Ruffino Cares, progetto nato nel 2018 come marchio contenitore di iniziative legate alla Responsabilità Sociale d’Impresa, oggi vera e propria strategia, mette al centro lo sviluppo sostenibile come rappresentato dagli Obiettivi di Sviluppo Sostenibile delle Nazioni Unite (SDG) applicati al comparto vitivinicolo. L’ambiente è solo uno dei quattro pilastri che sorreggono questo percorso, accanto a politiche aziendali orientate alla diversità e all’inclusione, promozione del bere responsabile a vantaggio della società e del comparto, impegno verso gli altri e in particolare verso le comunità locali. L’obiettivo più generale è quello di trasformare il brand toscano in un brand che antepone il benessere delle persone in qualsiasi scelta. Ruffino ha infatti stanziato un budget senza precedenti di circa 11 milioni di euro, cioè il 28% sugli investimenti annuali del gruppo, distribuito su sette anni (dal 2019 al 2025), per mettere in pratica il processo di conversione delle proprie attività produttive verso ambiziosi quanto necessari standard. Parallelamente alla conversione biologica delle 9 tenute che sarà completata con la vendemmia 2024, gli obiettivi Ruffino 2025 prevedono di rendere la propria filiera al 100% sostenibile, facendo da traino anche per le realtà più piccole del proprio indotto, attraverso un taglio delle emissioni del 15% per arrivare al 50% nel 2030, un aumento del 15% dei rifiuti mandati in riciclo per arrivare a zero rifiuti nel 2050, una riduzione dell’utilizzo dell’acqua integrata a un aumento del 25% delle acque riutilizzate nel processo di produzione. A questi obiettivi, si aggiungono le molte necessarie certificazione e azioni come quelle sulla valorizzazione della biodiversità, sul sostegno al tessuto sociale locale e sull’inclusione di categorie svantaggiate portando una visione olistica che vuole andare oltre lo stesso concetto di sostenibilità.
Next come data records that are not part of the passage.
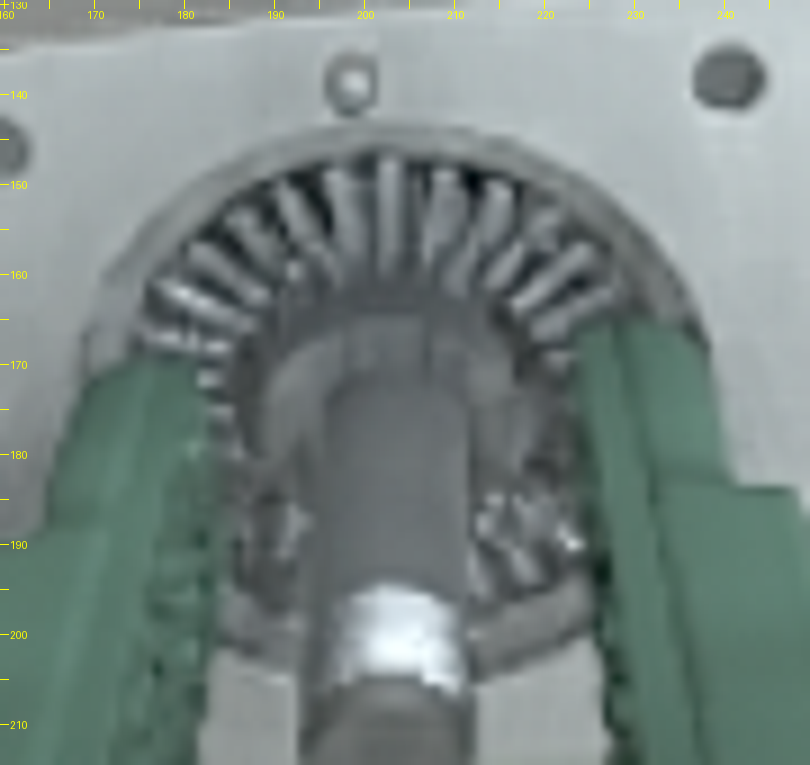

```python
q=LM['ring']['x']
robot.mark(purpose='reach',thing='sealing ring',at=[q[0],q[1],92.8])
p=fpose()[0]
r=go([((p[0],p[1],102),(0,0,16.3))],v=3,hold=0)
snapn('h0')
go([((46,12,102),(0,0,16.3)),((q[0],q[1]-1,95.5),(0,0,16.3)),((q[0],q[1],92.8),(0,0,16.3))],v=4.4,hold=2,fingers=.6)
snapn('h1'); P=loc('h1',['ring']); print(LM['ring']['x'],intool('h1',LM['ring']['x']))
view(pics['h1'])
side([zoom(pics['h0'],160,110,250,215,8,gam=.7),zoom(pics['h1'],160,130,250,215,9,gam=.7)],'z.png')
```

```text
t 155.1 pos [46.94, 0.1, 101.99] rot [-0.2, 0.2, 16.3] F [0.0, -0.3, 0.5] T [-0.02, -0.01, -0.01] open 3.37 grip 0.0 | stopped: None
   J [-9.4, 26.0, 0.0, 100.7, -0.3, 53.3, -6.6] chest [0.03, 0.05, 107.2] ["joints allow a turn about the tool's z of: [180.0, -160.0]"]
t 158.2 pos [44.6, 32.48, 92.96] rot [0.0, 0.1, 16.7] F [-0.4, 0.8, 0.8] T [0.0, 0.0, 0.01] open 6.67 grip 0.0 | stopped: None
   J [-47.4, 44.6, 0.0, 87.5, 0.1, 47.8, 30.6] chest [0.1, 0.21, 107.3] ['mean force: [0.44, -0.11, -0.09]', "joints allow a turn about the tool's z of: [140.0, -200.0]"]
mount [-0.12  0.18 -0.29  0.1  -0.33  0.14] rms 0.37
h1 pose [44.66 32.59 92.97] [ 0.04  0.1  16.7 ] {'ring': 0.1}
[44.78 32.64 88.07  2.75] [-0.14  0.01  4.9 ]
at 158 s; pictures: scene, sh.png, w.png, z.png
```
“Casi come quello di Ruffino – sostiene il prof. Marco Frey – mostrano un assunto fondamentale della sostenibilità: è possibile, oltre che necessario, fare meglio con meno. Il volume di vino prodotto negli ultimi decenni in Italia è assai diminuito, ma il comparto è cresciuto perché sono cresciuti il valore della produzione, la qualità e l’export. In questo senso, l’enologia italiana sta compiendo un percorso emblematico che rispecchia il ruolo cruciale delle aziende, accanto alle istituzioni e ai cittadini, nel rendere il cambiamento possibile”.Sandro Sartor, Presidente e Amministratore Delegato di Ruffino e vice presidente di Unione Italiana Vini, afferma: “In questa gara non c’è chi arriva primo e chi arriva ultimo, ma bisogna arrivare tutti. Le attività del settore vitivinicolo sono in regime di interdipendenza con la disponibilità di risorse naturali (risorse energetiche, acqua, clima, suolo, aria ed ecosistema) e col tessuto socioeconomico nel quale si collocano”.
Con l’anno fiscale 2022 Ruffino ha pubblicato il suo quarto bilancio di sostenibilità certificato. Sebbene non esista per legge un modello unico a cui attenersi, le informazioni che Ruffino ha rendicontato seguono le linee guida internazionalmente riconosciute del Global Reporting Initiative.